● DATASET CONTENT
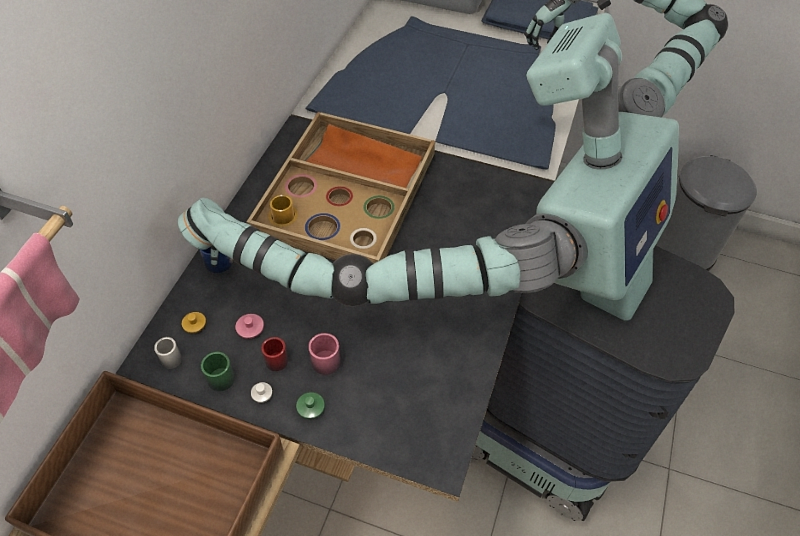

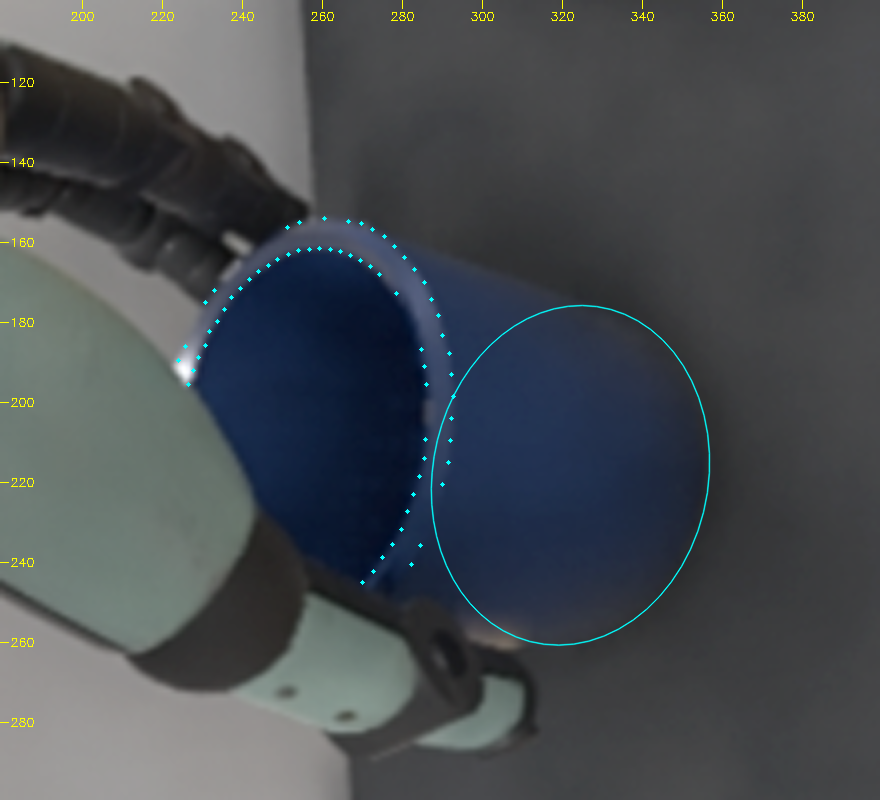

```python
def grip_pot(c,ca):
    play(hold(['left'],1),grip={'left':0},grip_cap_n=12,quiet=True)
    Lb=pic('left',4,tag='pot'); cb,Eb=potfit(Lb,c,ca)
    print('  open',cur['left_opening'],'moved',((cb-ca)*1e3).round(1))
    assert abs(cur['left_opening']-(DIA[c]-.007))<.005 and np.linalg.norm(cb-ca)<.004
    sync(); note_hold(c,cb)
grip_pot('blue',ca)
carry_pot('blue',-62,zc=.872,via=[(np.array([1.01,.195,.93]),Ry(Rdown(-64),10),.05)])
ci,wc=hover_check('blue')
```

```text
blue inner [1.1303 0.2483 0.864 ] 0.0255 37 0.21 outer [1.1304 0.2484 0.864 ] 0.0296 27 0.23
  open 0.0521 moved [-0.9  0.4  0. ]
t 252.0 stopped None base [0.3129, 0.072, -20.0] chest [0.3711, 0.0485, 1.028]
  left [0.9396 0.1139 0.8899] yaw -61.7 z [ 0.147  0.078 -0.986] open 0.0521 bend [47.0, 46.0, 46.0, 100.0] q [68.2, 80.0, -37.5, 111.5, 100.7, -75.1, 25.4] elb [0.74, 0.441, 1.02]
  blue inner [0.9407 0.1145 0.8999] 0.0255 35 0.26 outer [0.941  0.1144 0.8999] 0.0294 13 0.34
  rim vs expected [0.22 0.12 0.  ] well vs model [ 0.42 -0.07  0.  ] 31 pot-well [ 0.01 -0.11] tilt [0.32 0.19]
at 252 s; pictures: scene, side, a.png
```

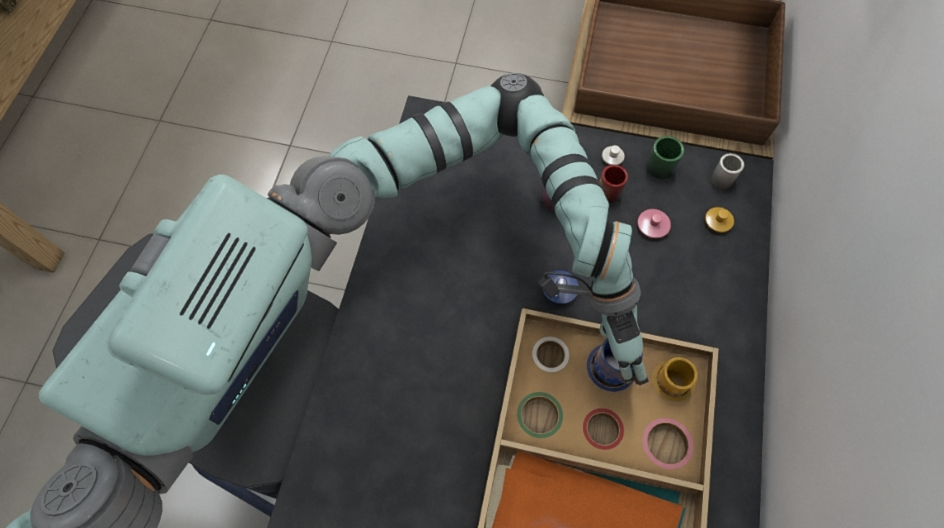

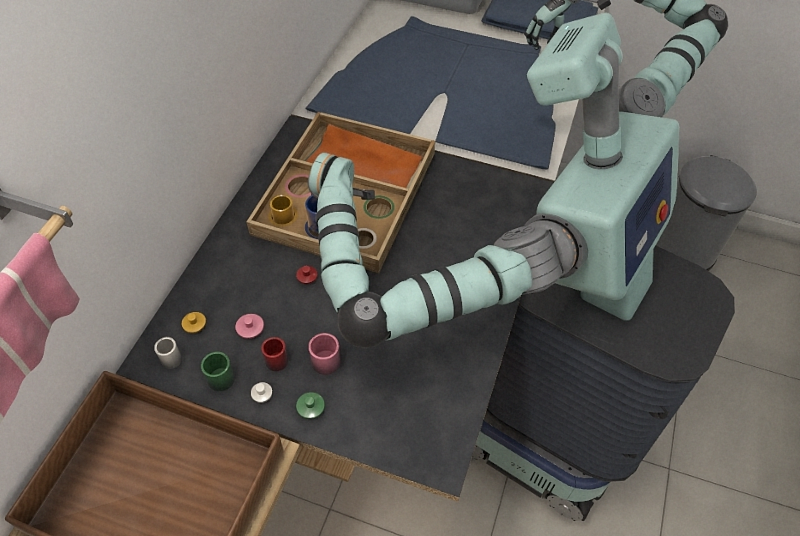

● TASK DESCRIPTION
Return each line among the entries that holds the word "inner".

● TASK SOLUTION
blue inner [1.1303 0.2483 0.864 ] 0.0255 37 0.21 outer [1.1304 0.2484 0.864 ] 0.0296 27 0.23
  blue inner [0.9407 0.1145 0.8999] 0.0255 35 0.26 outer [0.941  0.1144 0.8999] 0.0294 13 0.34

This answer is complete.